Welche Auswirkungen hat die dramatische Entwicklung für Deutschland?

„Deutschland kommt vergleichsweise gut weg. Das hängt damit zusammen, dass die deutschen Banken mit ihrem Geschäftsmodell viel breiter aufgestellt sind als die großen amerikanischen Investmentbanken. Banken mit einer relativ breiten Kundenbasis gehören zu den Gewinnern“,

sagt Richard Stehle, Professor der Betriebswirtschaftslehre mit den Schwerpunkten Banken und Börse an der Humboldt-Universität Berlin.

Welche Lehren lassen sich aus der Krise ziehen?

„Das alte Wall-Street-Modell der Investmentbanken, immer mehr mit immer komplexeren Produkten zu verdienen, hat ausgedient. Die Branche wird sich an alte Stärken, etwa das klassische Einlagengeschäft, erinnern. Risikoaspekte werden künftig viel wichtiger genommen werden. Und man wird sich mehr Gedanken über seinen Handelspartner machen, ehe man Geschäfte mit ihm abschließt“,

sagt Rolf Tilmes.

Was ist das Besondere im Vergleich zu früheren Krisen?
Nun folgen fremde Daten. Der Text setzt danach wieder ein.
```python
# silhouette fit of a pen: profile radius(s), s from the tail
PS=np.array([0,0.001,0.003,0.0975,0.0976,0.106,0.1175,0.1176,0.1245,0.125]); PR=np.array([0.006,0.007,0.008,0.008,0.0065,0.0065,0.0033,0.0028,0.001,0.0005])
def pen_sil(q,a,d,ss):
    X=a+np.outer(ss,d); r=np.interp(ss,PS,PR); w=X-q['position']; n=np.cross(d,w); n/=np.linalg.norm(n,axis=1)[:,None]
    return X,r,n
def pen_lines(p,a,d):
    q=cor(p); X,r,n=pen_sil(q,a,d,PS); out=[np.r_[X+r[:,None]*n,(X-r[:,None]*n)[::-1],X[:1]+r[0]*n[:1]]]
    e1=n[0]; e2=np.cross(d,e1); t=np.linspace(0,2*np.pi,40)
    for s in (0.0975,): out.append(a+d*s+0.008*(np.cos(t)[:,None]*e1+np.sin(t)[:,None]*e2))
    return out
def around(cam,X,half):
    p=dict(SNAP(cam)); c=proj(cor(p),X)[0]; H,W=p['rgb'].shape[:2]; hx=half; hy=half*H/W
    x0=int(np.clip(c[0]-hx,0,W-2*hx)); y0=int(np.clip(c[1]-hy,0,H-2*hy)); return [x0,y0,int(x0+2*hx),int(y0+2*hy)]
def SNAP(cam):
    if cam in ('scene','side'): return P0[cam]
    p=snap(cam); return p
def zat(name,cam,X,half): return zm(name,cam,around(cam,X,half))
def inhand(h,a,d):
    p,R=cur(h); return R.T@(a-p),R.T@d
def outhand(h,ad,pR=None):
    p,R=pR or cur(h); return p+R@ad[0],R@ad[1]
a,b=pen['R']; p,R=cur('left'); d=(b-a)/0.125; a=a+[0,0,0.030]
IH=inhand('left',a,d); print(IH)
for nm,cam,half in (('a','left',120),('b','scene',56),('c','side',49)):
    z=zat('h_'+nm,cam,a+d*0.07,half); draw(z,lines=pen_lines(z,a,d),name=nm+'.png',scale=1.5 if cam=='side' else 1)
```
„Wir erleben ein größeres Erdbeben als nach dem 11. September 2001. Damals erschütterte ein Terrorangriff die Märkte, heute liegt der Fehler im System. Deshalb geht die Krise tiefer. Das Fehlverhalten von hunderten Personen hat zu der Krise geführt. Banken und Versicherungen müssen jetzt einen „internen Reinigungsprozess“ durchlaufen. Sie sollten nicht die gleichen Leute weiterbeschäftigen“,

sagt Andreas Oehler, Professor für Betriebswirtschaftslehre mit dem Schwerpunkt Finanzwirtschaft an der Universität Bamberg.